= Suicide of Aleksandr Dolmatov =

Russian activist (1976–2013)

Aleksandr Yuryevich Dolmatov (Алекса́ндр Ю́рьевич Долма́тов; 12 September 1976 - 17 January 2013 Rotterdam) was a Russian opposition activist. Dolmatov killed himself in a Dutch detention centre.

==Biography==
Dolmatov was born on 12 September 1976. In 2004 he took a job at a government-owned defense firm Tactical Missiles Corporation.

==Oppositional activities==
Dolmatov was a member of the unregistered National Bolshevik Party and the opposition party The Other Russia.

Beginning in 2010 Dolmatov took part in all actions of Strategy-31, a series of civic protests in Moscow. Dolmatov was repeatedly detained during Strategy-31 actions.

Dolmatov had participated in the so-called "March of Millions", an opposition demonstration on 6 May 2012 which resulted in clashes with police. Dolmatov was detained by police.

==Death==
Dolmatov went to the Netherlands in June 2012, fearing arrest in Russia. He sought political asylum there, but in December the Immigration and Naturalisation Service turned down his application. Dolmatov was found dead in a Rotterdam deportation centre early on 17 January 2013.

On 18 April 2013, the State Secretary for the Security and Justice, Fred Teeven, survived a vote of no confidence on his handling of asylum seekers; the debate was called following a Dutch government agency investigation of the suicide of Dolmatov found that multiple parts of the Dutch immigration system failed him, including medical, legal and state organizations.

==Reactions==
On 18 January 2013, opposition activists picketed the Dutch Embassy in Moscow and Saint Petersburg, Russia and Kyiv, Ukraine in memory of Aleksandr Dolmatov. Some observers remained convinced that Dolmatov killed himself under duress after being approached twice by secret police.

Dolmatov's lawyer Yevgeny Arkhipov criticised the Dutch decision to place him in a deportation centre.
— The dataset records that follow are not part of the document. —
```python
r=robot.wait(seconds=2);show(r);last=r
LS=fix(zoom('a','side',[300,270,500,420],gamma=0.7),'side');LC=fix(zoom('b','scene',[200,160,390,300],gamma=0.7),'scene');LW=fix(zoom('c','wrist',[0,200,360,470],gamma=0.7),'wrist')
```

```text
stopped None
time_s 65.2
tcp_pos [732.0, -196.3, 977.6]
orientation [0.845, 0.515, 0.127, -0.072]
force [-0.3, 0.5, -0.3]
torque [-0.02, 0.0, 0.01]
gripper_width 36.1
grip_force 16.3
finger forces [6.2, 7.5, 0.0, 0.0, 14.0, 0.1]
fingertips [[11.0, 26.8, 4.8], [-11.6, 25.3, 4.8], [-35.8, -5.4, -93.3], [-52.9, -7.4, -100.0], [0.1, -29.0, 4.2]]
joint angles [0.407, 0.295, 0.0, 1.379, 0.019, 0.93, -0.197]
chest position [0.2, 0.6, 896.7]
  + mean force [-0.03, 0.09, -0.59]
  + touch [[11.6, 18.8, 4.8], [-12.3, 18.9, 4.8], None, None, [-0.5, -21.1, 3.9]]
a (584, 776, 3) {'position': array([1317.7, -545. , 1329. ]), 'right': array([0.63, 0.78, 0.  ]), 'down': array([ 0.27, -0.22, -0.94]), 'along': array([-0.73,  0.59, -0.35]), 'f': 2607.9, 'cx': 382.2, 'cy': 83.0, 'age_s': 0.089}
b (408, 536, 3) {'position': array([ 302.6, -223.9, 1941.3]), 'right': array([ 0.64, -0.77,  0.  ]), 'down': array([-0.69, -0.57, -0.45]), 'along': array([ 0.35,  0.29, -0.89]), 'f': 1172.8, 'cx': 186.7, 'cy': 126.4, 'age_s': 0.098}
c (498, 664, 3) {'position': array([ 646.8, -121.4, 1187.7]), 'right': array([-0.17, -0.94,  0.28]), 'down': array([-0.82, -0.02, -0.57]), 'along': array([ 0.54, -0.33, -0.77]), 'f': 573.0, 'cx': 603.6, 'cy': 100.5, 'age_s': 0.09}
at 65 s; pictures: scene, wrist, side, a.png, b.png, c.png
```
Russia's Foreign Ministry said it had demanded the Netherlands investigate Aleksandr Dolmatov's death. In an interview on 10 February Russian Foreign Minister Sergey Lavrov said that Dolmatov was a Russian citizen, and it absolutely did not matter what were his political views. According to him, Foreign Ministry defends Russian citizens regardless of their political views as this is the statutory requirement and moral, not just official, duty. On 11 April he called Alexander Dolmatov's case "a tragedy of no minor importance".

The Dutch ambassador to Moscow said that Dolmatov's death was not triggered by the refusal to grant him asylum in the Netherlands. The Dutch Queen Beatrix called the suicide of Dolmatov a "great tragedy".